Des arguments légers

Une ligne nouvelle Lyon-Turin serait inutile car la ligne existante Chambéry-Modane-Italie n’est utilisée qu’à 20 % de sa capacité. Mais cette ligne est pénalisée par son tracé sinueux, ses rampes exceptionnelles (30 ‰) et ses contraintes d’entretien. Face à la route, qui dispose d’infrastructures modernes (autoroutes et tunnels de faible altitude), ses performances limitées affectent la fiabilité des circulations, et son coût d’exploitation est dissuasif pour les chargeurs. L’opérateur de la route roulante suisse Hupac attend de l’ouverture du tunnel du Gothard une hausse de 30 % de la productivité. L’exemple du Lötschberg confirme l’intérêt d’un tunnel ferroviaire de base : 4 ans après sa mise en service en 2007, le trafic de fret entre Bâle et Milan était déjà passé de 3,8 à 11,3 millions de tonnes par an.

Des propositions irréalistes

Les opposants réclament un report « immédiat » du trafic routier de fret sur la ligne existante. Ils oublient un détail : nous ne vivons pas dans une économie administrée, de type soviétique. Ce sont les chargeurs, sensibles à la fiabilité et au coût du transport ferroviaire, qui décident.

Ils proposent de prolonger l’autoroute ferroviaire alpine jusqu’à Ambérieu et de faire circuler 100 trains de fret par jour sur la ligne classique. Mais c’est dans la région lyonnaise, où se trouvent les centres logistiques générateurs de trafic de fret, qu’il faut prolonger l’autoroute ferroviaire.

- Une utilisation intensive de la ligne Dijon-Ambérieu-Modane, si elle était possible commercialement, induirait de fortes nuisances à Chambéry et Aix-les-Bains, accentuerait les risques de pollution du lac du Bourget en cas d’accident et empêcherait de développer le trafic TER.

Des attitudes contre-productives

- Très portés sur les polémiques stériles, les opposants écologistes mettent en cause la probité de tous les promoteurs du projet, y compris celle du président unanimement respecté de TELT, l’organisme chargé de la construction du tunnel de base.
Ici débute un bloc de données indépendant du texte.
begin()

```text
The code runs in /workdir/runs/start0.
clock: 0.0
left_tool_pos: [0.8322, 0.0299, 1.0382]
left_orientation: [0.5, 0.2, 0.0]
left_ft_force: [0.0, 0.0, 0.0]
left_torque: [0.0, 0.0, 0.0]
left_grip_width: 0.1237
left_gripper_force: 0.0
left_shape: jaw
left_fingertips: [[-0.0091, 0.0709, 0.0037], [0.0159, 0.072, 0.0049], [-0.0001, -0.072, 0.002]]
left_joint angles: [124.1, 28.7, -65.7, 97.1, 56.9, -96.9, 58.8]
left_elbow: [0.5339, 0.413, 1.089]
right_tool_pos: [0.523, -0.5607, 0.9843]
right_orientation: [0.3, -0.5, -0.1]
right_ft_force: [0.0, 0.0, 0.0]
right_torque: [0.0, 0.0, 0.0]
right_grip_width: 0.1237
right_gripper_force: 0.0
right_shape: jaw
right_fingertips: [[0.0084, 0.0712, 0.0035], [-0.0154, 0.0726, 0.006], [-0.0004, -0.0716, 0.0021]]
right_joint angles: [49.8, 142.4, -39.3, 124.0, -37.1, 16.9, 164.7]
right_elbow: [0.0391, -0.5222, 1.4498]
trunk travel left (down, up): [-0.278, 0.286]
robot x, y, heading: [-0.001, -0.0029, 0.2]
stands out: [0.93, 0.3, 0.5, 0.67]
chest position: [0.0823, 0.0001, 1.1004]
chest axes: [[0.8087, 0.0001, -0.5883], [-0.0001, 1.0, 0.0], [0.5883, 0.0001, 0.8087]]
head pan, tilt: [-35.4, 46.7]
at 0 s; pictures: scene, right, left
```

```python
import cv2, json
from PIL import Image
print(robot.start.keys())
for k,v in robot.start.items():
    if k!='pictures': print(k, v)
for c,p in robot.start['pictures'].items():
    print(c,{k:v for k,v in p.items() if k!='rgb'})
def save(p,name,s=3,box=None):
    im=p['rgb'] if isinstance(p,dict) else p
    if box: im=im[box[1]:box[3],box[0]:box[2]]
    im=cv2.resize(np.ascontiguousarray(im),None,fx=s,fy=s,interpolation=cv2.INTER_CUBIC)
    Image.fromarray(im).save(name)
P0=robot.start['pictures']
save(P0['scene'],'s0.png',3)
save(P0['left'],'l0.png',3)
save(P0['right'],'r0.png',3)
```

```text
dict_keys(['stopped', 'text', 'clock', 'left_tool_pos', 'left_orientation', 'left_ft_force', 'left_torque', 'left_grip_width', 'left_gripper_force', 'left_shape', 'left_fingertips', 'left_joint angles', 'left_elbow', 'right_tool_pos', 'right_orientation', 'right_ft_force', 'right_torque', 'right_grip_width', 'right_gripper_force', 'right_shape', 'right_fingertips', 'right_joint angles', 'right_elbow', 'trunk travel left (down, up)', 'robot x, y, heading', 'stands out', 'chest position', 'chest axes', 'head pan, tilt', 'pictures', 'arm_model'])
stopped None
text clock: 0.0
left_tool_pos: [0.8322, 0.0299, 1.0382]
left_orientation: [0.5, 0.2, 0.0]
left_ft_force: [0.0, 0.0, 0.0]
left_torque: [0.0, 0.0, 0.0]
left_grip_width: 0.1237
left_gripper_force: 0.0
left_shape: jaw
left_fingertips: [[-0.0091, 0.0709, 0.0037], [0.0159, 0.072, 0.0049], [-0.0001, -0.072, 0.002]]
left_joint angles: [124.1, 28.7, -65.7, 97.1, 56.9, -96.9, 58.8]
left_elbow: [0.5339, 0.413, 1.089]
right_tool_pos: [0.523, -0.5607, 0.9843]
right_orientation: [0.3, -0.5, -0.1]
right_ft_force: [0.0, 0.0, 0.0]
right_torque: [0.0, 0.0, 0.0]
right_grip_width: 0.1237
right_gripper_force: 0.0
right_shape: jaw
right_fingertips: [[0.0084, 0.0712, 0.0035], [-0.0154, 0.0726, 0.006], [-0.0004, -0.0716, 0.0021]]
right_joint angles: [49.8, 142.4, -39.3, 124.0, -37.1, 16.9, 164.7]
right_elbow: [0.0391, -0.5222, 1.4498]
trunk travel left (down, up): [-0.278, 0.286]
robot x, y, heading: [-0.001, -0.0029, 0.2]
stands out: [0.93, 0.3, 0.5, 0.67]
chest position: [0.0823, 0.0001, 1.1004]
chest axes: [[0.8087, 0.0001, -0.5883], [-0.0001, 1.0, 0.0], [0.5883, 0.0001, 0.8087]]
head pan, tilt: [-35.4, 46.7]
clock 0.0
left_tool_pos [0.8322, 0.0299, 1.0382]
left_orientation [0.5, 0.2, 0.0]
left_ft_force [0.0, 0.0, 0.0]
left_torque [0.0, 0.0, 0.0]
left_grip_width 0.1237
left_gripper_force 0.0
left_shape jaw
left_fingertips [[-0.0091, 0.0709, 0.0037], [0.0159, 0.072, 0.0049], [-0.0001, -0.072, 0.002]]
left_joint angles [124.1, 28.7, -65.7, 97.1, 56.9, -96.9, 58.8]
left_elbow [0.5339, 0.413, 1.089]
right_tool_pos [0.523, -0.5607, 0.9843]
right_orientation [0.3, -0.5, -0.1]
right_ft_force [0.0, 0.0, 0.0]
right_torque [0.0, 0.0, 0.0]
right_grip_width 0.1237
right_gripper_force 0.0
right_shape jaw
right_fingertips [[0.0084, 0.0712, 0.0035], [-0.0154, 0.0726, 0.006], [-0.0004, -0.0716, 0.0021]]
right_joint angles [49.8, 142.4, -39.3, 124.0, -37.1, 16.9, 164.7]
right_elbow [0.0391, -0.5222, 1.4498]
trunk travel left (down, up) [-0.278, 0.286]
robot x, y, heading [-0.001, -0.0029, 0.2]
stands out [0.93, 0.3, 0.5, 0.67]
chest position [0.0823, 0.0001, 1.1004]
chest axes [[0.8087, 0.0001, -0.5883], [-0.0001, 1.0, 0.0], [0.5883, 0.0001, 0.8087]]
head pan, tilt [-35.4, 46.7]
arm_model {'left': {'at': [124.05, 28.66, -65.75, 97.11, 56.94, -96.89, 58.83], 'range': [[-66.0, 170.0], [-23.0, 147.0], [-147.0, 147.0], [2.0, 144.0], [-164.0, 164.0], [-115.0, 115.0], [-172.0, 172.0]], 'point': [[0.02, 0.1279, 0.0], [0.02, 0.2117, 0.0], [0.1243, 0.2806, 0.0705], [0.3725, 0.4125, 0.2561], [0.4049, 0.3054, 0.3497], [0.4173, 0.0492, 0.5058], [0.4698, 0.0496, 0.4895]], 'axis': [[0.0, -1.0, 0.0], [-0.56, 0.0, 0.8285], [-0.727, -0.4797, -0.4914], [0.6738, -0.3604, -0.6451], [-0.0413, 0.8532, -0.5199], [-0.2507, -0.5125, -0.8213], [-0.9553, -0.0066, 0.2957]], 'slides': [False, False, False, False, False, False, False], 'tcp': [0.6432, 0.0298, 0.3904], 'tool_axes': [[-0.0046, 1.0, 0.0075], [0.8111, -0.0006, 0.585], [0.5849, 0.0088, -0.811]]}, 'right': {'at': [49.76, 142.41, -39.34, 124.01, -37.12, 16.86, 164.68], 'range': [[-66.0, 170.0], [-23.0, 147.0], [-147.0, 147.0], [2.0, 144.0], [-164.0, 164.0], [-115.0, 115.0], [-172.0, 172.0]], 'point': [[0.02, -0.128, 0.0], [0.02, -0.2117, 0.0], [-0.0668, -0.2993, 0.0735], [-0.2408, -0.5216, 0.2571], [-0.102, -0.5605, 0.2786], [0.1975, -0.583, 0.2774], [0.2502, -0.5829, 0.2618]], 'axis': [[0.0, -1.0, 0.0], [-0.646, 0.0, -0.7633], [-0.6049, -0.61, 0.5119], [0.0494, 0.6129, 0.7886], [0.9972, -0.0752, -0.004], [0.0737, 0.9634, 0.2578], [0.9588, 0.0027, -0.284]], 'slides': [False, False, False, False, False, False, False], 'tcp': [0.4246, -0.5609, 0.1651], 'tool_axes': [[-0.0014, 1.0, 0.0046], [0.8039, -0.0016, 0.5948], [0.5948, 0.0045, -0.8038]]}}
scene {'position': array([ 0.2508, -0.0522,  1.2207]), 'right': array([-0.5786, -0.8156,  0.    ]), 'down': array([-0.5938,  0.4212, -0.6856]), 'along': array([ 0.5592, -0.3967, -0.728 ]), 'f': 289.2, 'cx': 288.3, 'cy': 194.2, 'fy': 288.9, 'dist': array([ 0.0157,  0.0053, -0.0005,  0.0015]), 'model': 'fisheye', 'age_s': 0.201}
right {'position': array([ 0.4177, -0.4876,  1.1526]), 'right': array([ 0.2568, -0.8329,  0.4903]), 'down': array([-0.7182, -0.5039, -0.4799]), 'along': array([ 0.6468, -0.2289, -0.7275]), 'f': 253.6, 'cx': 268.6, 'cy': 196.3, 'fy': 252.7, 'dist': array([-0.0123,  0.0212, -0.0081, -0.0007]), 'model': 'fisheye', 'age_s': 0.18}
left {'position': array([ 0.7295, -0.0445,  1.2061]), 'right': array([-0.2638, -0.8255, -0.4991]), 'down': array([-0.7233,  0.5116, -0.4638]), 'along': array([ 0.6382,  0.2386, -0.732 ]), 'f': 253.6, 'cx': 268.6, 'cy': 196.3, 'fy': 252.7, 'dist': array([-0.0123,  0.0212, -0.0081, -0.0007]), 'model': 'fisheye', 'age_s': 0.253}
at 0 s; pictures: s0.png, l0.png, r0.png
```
Ils se sont ainsi déconsidérés auprès des décideurs politiques.

- Malgré le préjugé favorable que leur ont souvent accordé les médias, les opposants n’ont pas réussi à se rendre crédibles aux yeux de l’opinion. Leur alliance avec les anti-Lyon-Turin italiens (No TAV), emmenés par des anarchistes violents, y est pour beaucoup.
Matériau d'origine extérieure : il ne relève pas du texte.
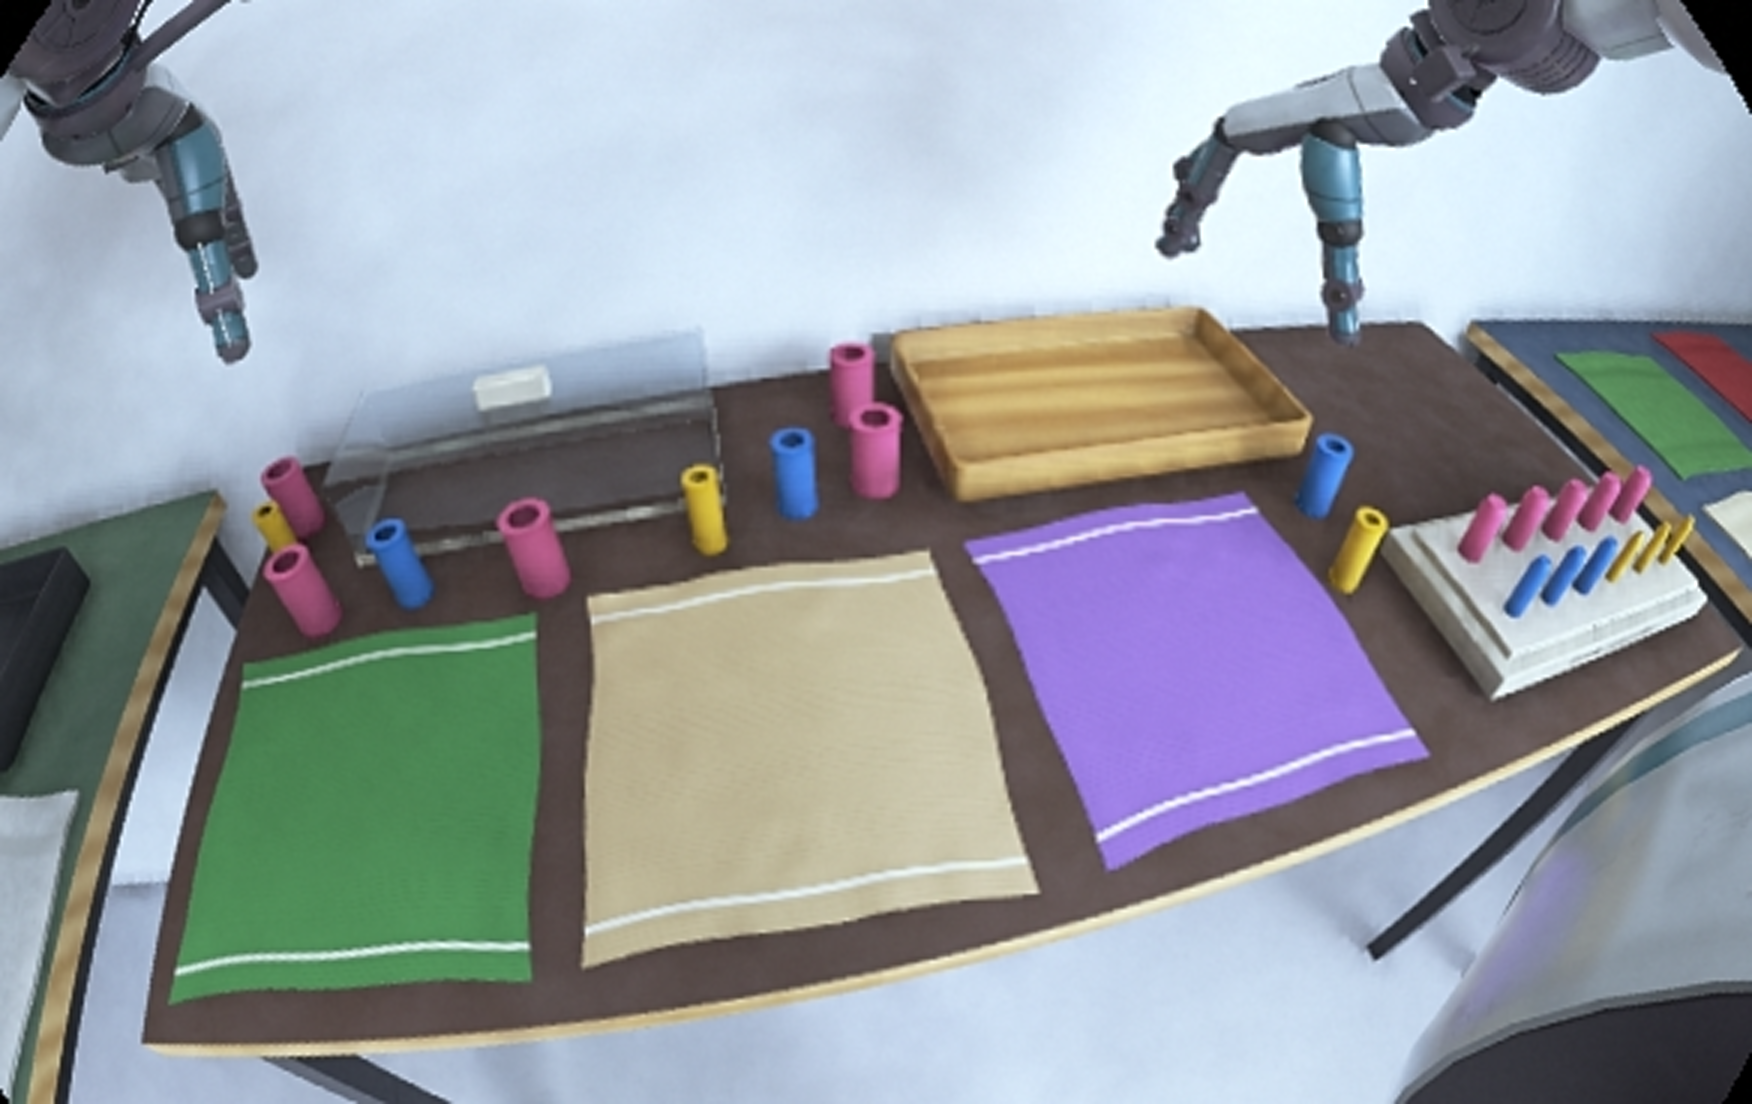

- Enfin ils affirment sans preuves que la FNAUT, qui a toujours été favorable au Lyon-Turin, y était autrefois opposée. Mais ils n’expliquent ni pourquoi, il y a moins de dix ans, ils sont passés brutalement de l’approbation du projet à une opposition virulente, ni comment, aujourd’hui, on peut se dire favorable au report du trafic routier sur le rail et s’opposer à un ouvrage qui facilitera ce report.